Moody’s rates MA’s unsecured long-term debt A2 and S&P Global rates it A; these ratings are unchanged from the time of my previous articles.
Both ratings are the middle tier of the Upper Medium Grade category and are satisfactory for an investor such as me who has a low tolerance for risk.
MA started trading as a publicly traded entity on May 25, 2006.
I recognize past performance does not predict future performance but I get a greater sense of comfort investing in a company with a proven track record of being able to outperform the index than I do from a company which has not.
I show MA’s performance relative to the S&P 500 over three different timeframes. Having said this, I checked out timeframes and MA continually outperformed the S&P500.
Dividend, Dividend Yield, and Dividend Payout Ratio
Investors focusing their investment decisions very heavily, or exclusively, on dividend income will most likely exclude MA as a potential investment given its ~0.53% dividend yield; MA is a stock more suited for investors seeking long-term capital gains with a smattering of dividend income.
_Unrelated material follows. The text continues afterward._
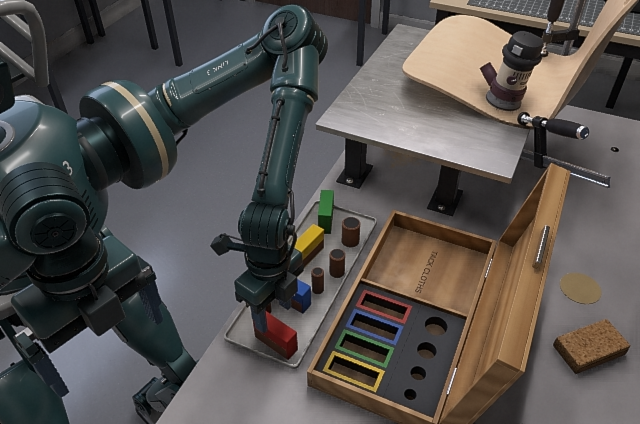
The $1.00/share annual dividend represents a dividend payout ratio of ~15% based my estimated forward diluted EPS of ~$6.53. I envision MA will continue to generate strong Free Cash Flow and servicing the dividend will be a non-issue.
I indicated that MA’s dividend takes somewhat of a back seat to capital gains. There capital gains have been partially achieved through the repurchase of a significant number of shares over the years.
Share count as at FYE2008 was 1,301 million shares.
As at the end of FY2016 and 2017, share count was 1,101 million and 1,072 million respectively.
Here we are…end of Q3 and the weighted-average shares outstanding is down to 1,050 million!
There are some industries out there where the top 2 or 3 companies own a commanding market share and despite all the challenges they face…they just seem to continually print money. MA and V are examples of two companies that fit this description.
Some people will debate whether V is better than MA or MA is better than V. Quite frankly, I don’t really care and this is why I have chosen to own both.
I do not yet know what MA has forecast for 2019 but my instinct tells me that earnings will be higher in 2019 just like 2018 earnings will be higher than 2017, and 2017 earnings were higher than 2016 earnings…and so on and so on.
The outstanding legal matter I reference earlier in this article…sure, that is a huge cloud hanging over MA and V but I envision this legal matter dragging on for a few more years. During that time, these two companies will continue to print money. Even after they come to a settlement I expect them to continue to be highly profitable.
With the recent pullback from the $225.35 52-week high and the earnings I anticipate MA will generate this year and in the future, I decided to acquire another 150 shares for the ‘side accounts’ segment of the FFJ Portfolio on October 30th; the FFJ Portfolio currently holds 400 shares at an average cost of ~$124.
There are also 22 MA shares that were acquired some time ago that have been sitting in an investment account. I am taking these 22 shares and am also moving them into FFJ Portfolio ‘side accounts’ thus bringing this portfolio’s MA exposure to 572 shares.
I wish you much success on your journey to financial freedom.
Thanks for reading!
Note: I sincerely appreciate the time you took to read this article. Please send any feedback, corrections, or questions to [email protected].
Disclaimer: I have no knowledge of your individual circumstances and am not providing individualized advice or recommendations. I encourage you not to make any investment decision without conducting your own research and due diligence. You should also consult your financial advisor about your specific situation.
Disclosure: I am long MA and V.
I wrote this article myself and it expresses my own opinions. I am not receiving compensation for it and have no business relationship with any company whose stock is mentioned in this article.